Thank God she is gone from your home!!! Like Jeanne, I am so sorry that you had to go thru the BS with the emergency people, but so grateful that you had the ability to sit down with the social worker and explain your situation. Good for Jen to speak up too.

I can understand your crying. It's a different kind of tears than the ones of frustration and anger that you have shed before. I think these tears come from knowing that it is safe. You don't have to put up all the emotional walls just to live in your own home. How exhausting is that and you've done it for 2 years. You don't have to steel yourself to walk in the front door. Beth and Jen are safe from your mom's daily assaults. You husband can go to work and not worry about what is happening at home.

Also, somewhere in the mix of all this, there has to be sadness. Sadness that your mom is who she is and sadness that you and your family had to have this daily nightmare for so long. It's probably hard to even believe that she is gone.

If you let yourself be open to them, I think there will be more tears. They are cleansing and necessary, so don't feel embarrassed or uncomfortable with them. It's completely normal and rational. Give yourself time to feel your way through the aftermath. If you are so inclined, keep a journal. I think you might find it helpful; a private place to share your thoughts and emotions. Sometimes that helps.

Lisa, good for you!!!!!!! I am so happy for you and so proud of you. You found your way, made decisions and changed your life. What more could any human being do for their personal good and the good of those you love?

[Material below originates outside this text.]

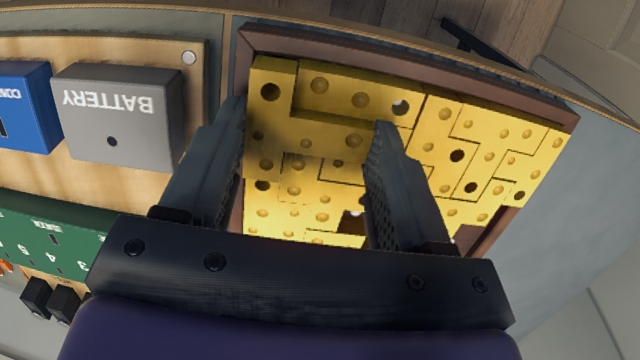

It's this Saturday, right, that she moves into her new abode? Or is that still up in the air due to her check issue? Whatever the case, she isn't moving back into your house and really, that's all that matters. It will get resolved.

Personally, I don't think I would take on guardianship for her or be her POA. I'm just shooting from the hip on this, but I don't see any reason under the sun for you to have to be involved with her. If she needs a guardian, the State will appoint one for her. Wash your hands of this, it will never get better.

We'll all talk more about this, but for now, let me just say I am so happy you and your family are free of her.

I had a great time with my Granddaughter and it was special to be in her company on Mother's day. Met all of her husband's to be family and they went out of their way to have a big family dinner so I could meet all the clan. I can't tell you how much I love that young lady. It's so hard for me to believe that she is 22 years old. It seems like yesterday that she was just a little thing and such a daily part of our life. Of course she still is, but not so little anymore.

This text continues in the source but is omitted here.